Im Frühjahr 2017 verkündete das Marktforschungsunternehmen Gartner „ECM is now dead!“ mit der Begründung: Der Terminus Enterprise Content Management spiegelt nicht länger die Dynamik und die Bedürfnisse des Markts wider. Im gleichen Atemzug proklamierte Gartner die Geburt der „Content Services“. Weitere Analysten und Verbände zogen nach und fanden mit „Digital Office“ und „Intelligent Information Management“ – angelehnt an „Enterprise Information Management“ – weitere neue Begriffe. Als definitive Alternative zu ECM etablierte sich aber keines dieser verschiedenen Labels. Wie also ist es um die Zukunft des Enterprise Content Managements bestellt? Ein Kommentar von Thomas Kuckelkorn, Manager PR & Kommunikation bei BCT Deutschland.
Gebt dem Kind einen Namen!
Nüchtern betrachtet wird die Diskussion über den Tod von ECM vor allem auf Seiten der Anbieter und Analysten geführt. Der Endkunde war und bleibt primär an Software interessiert, die konkrete Themenbereiche und damit spezifische Bedürfnisse anspricht, etwa die Rechnungsverarbeitung. Deswegen ist die ECM-Diskussion aber bei weitem nicht überflüssig. Für eine kohärente Wahrnehmung der Fachdisziplin bedarf es nach wie vor eines einheitlichen und deutlichen Dachbegriffs.
Zwar wird ECM auch zukünftig seine Relevanz haben – sowohl in der Kommunikation der Hersteller als auch in den Wünschen und Bedürfnissen auf Anwenderseite. Allerdings ist ECM als Terminus sowie sein inhaltlicher Fokus auf die Digitalisierung von Content und Dokumenten nicht mehr ausreichend. Und auch Content Services greift als neuer Begriff aufgrund seines Schwerpunkts zu kurz. Darüber hinaus referenziert der Bestandteil Services (deutsch „Dienste“) direkt auf die Darreichungs- und Nutzungsform von Content. Hier geht es darum, „was“ bzw. „wie“ etwas bereitgestellt wird – nicht um das „Wieso“, also die Vision dahinter.

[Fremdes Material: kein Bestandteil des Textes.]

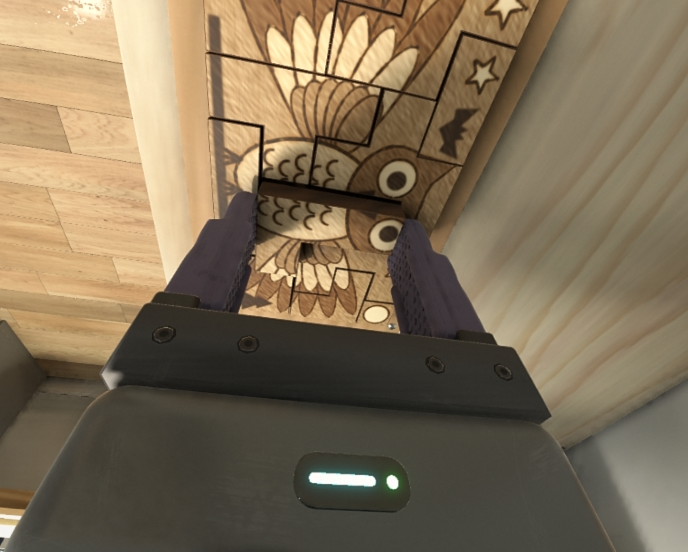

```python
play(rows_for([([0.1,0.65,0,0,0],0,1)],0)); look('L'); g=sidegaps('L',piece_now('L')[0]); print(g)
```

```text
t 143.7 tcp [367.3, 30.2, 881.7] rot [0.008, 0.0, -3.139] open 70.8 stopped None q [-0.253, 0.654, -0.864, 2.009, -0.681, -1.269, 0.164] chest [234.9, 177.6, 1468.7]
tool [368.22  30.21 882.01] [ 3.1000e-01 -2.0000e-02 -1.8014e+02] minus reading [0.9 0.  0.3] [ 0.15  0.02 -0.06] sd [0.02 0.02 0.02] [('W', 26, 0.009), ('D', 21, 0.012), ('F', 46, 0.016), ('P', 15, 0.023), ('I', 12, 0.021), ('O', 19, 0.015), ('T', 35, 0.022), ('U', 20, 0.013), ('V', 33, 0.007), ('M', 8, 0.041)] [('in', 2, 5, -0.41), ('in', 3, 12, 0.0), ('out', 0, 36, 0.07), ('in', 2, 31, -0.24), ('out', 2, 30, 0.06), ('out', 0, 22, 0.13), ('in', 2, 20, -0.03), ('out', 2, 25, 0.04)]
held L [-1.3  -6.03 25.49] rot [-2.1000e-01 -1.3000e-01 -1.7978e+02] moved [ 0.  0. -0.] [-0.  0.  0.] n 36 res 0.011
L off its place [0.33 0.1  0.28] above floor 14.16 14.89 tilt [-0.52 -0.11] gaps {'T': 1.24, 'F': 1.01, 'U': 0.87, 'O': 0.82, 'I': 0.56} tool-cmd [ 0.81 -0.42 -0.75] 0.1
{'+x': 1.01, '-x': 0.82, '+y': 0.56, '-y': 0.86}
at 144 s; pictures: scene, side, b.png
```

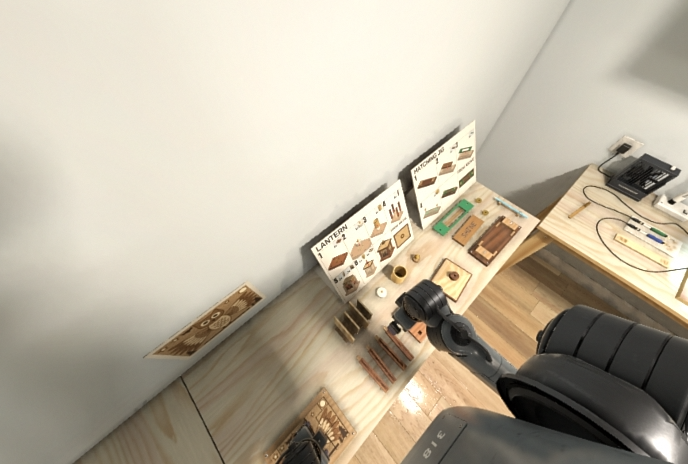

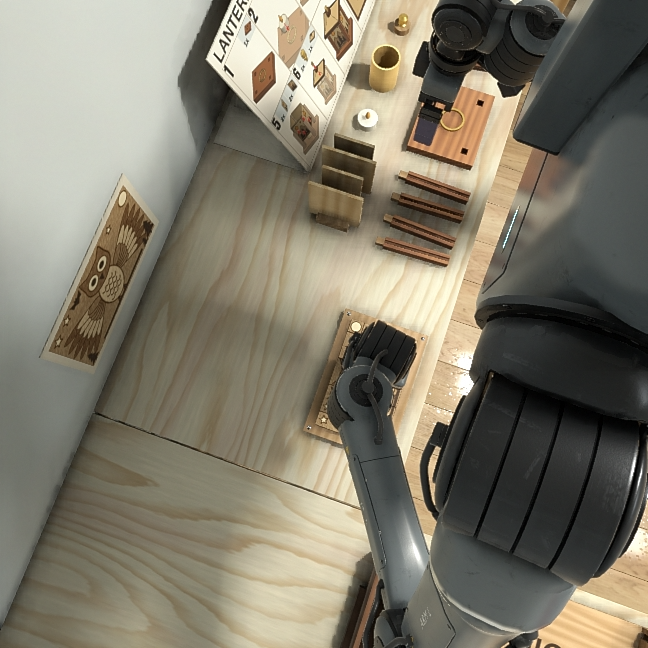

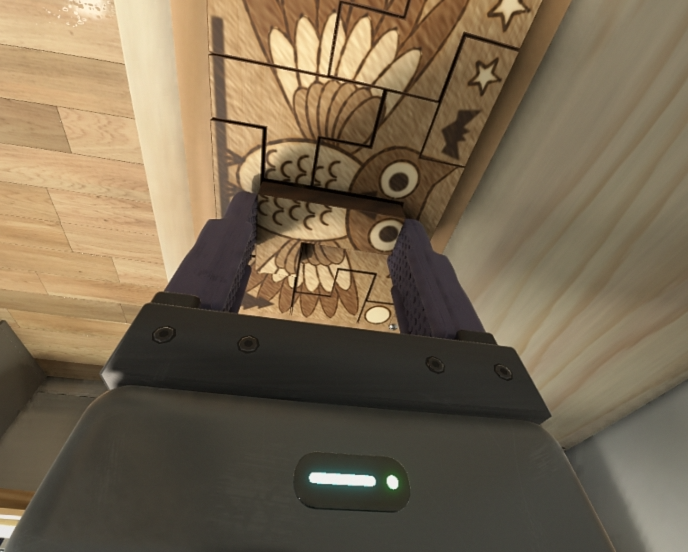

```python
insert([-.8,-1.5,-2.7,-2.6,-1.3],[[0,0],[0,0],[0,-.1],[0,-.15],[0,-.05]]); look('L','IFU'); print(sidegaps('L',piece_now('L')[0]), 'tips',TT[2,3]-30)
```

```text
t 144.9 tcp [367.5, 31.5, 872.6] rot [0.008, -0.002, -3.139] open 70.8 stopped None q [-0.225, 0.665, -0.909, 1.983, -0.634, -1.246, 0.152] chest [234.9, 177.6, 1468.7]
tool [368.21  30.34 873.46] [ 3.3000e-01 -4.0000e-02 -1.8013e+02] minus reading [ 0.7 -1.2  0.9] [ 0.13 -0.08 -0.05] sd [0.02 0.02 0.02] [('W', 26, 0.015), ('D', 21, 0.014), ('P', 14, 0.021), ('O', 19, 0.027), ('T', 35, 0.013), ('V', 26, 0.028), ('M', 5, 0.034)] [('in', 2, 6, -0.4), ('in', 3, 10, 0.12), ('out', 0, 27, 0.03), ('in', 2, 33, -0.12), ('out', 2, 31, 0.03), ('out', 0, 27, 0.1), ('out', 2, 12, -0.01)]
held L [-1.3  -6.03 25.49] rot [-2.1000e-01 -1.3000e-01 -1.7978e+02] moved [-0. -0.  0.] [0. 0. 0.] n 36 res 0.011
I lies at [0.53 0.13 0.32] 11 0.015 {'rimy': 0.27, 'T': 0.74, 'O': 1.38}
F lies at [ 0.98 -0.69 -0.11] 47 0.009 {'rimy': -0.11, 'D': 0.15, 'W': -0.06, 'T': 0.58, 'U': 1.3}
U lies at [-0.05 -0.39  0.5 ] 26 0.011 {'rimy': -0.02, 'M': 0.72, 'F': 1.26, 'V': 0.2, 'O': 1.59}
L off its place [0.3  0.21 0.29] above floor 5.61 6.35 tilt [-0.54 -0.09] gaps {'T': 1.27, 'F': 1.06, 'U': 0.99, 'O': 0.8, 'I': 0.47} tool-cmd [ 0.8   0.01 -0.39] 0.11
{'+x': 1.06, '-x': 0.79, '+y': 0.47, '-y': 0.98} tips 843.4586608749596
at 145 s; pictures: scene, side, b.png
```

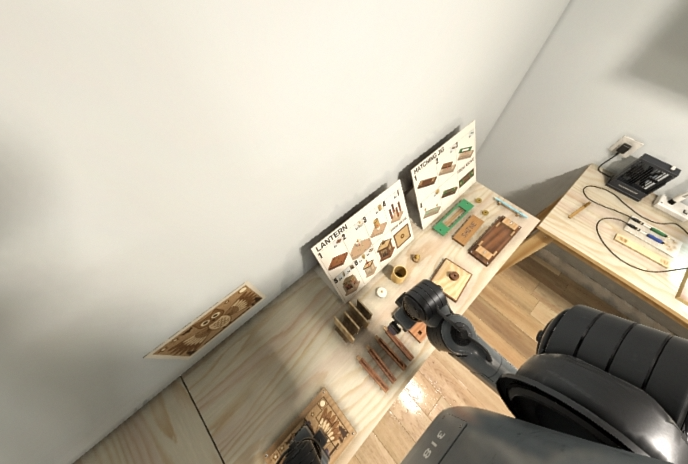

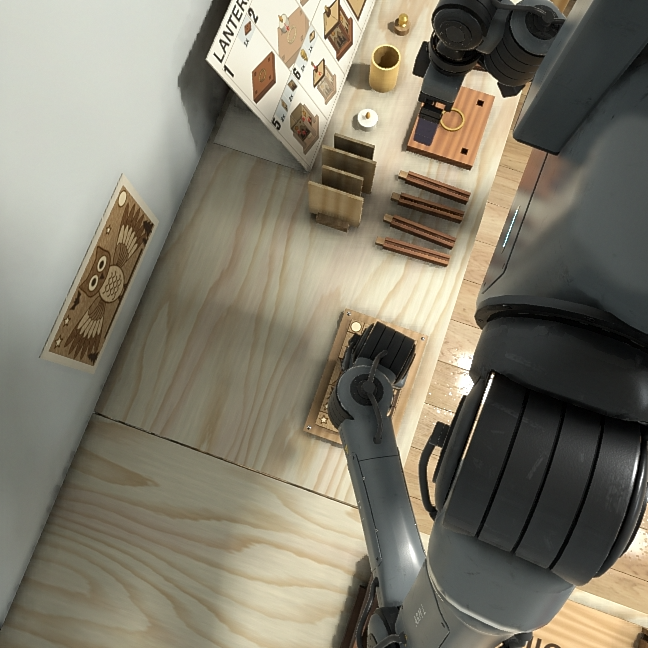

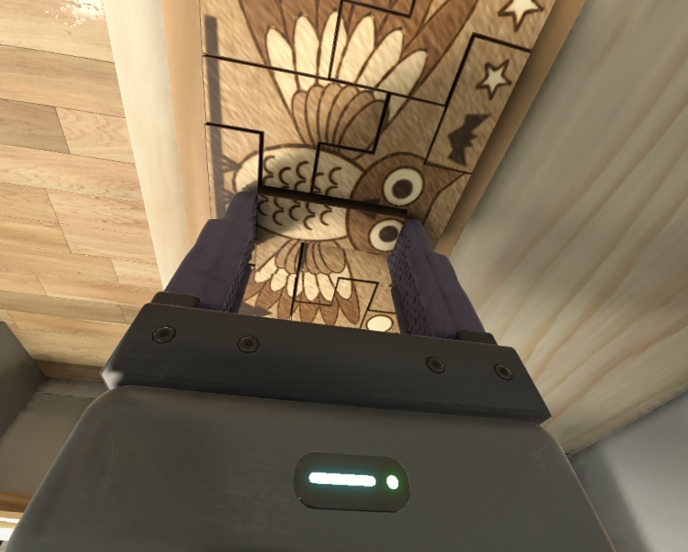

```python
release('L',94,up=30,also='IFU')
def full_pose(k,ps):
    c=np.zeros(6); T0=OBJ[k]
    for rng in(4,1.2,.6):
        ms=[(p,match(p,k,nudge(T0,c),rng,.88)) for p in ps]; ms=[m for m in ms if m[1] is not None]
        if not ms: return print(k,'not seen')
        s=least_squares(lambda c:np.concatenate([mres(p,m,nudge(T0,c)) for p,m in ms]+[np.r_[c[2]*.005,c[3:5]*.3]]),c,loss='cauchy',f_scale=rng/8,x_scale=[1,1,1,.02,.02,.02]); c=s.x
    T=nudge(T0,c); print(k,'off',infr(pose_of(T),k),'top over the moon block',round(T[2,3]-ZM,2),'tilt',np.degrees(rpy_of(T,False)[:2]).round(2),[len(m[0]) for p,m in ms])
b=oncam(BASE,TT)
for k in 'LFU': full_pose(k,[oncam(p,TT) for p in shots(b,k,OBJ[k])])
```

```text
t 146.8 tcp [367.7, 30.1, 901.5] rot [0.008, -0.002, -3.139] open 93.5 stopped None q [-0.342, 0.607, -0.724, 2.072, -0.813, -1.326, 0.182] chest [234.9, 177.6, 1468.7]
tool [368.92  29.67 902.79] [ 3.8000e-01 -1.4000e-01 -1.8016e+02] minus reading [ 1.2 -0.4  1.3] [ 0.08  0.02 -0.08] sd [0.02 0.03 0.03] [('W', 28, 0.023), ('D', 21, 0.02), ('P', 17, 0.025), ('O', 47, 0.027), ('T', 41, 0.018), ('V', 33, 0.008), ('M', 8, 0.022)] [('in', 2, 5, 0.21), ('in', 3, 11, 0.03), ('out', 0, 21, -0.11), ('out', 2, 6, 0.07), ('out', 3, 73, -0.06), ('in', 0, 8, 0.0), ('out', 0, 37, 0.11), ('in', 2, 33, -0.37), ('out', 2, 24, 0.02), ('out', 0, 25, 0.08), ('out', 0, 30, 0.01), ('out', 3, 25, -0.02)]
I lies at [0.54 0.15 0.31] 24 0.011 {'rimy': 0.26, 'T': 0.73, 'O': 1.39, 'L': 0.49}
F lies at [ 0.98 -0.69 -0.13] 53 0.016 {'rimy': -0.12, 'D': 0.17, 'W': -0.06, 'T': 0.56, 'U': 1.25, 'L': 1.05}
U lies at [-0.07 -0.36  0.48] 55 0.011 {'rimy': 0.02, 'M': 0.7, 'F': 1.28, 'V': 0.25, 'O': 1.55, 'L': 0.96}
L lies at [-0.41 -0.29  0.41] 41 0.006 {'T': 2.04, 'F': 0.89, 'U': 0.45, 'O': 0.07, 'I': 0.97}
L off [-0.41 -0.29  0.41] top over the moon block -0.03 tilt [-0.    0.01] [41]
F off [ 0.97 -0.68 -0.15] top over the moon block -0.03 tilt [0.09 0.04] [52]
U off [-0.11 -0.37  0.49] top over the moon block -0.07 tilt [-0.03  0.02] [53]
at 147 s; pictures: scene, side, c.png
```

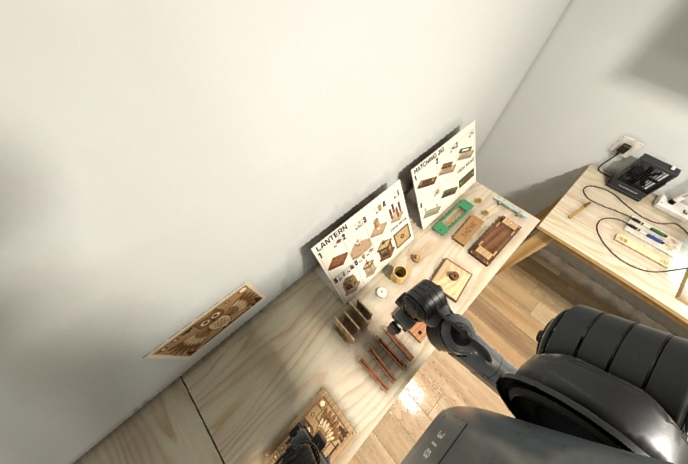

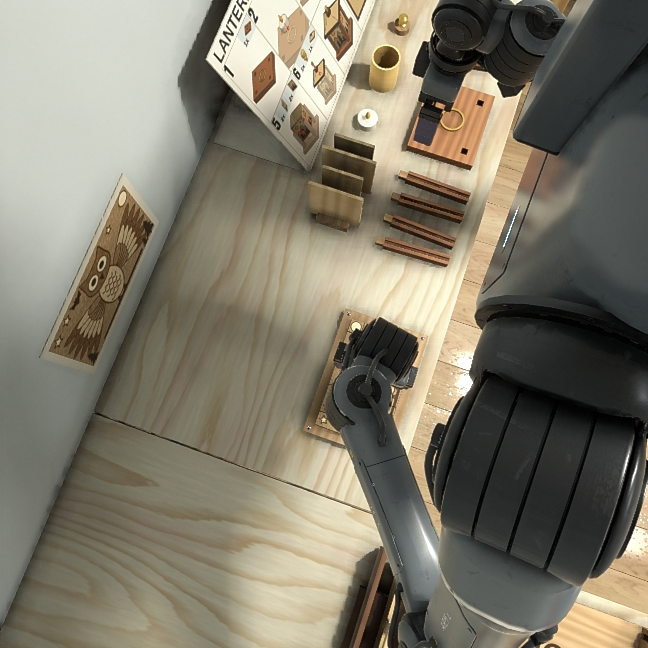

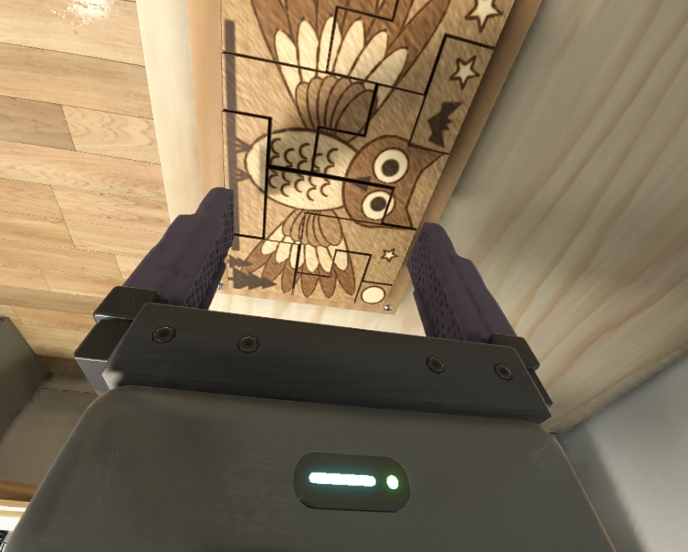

It’s all about information
In den letzten Jahren hat sich eine Vielzahl an Trends, Technologien und Infrastrukturen aufgetan, die Einfluss auf den ECM-Bereich haben. Neben dem „klassischen“ Content vor allem in Form von Dokumenten und Prozessen werden inzwischen auch Kollaborationsformen wie beispielsweise in sozialen Medien, Intranets und Portalen oder Meetings als Informationsquellen verstanden. Zudem sind unstrukturierte Inhalte als Objektinformationen potentiell wirtschaftlich im ECM-Umfeld nutzbar. Dazu zählen etwa Geo- oder IoT-Daten. Es geht folglich um die Erschließung, das Management und die Nutzung strukturierter und unstrukturierter Informationen, die mittlerweile längst miteinander verschmolzen sind.
Fazit
Dass heute immer noch eine Diskussion um die Zukunft von ECM geführt wird, zeigt deutlich den konkreten Handlungsbedarf. Neue Technologien, aufweichende Branchengrenzen und eine sich verändernde Gesellschaft bewirken, dass ECM als Terminus zunehmend in Frage gestellt wird. Es bedarf daher einer neuen „Hülle“, die die Zusammenführung von strukturierten und unstrukturierten Informationen ebenso berücksichtigt wie relevante (Technologie-)Trends, die den traditionellen ECM-Fokus ergänzen und erweitern wie beispielsweise Robotisierung, Internet of Things, Blockchain und KI.
Konsequenterweise sollten wir nur noch von „Information Management“ sprechen. Der Begriff ist besser „füllbar“ mit zusätzlichen funktionalen Ansätzen, kompatibler mit verschiedenen Anwendungsbereichen und lässt sich auch auf unterschiedliche Informationsarten und -quellen übertragen. Vor allem aber trifft er genau den Nagel auf den Kopf: Es geht heute um Informationen, die der richtigen Person zum richtigen Zeitpunkt zur Verfügung stehen sollen.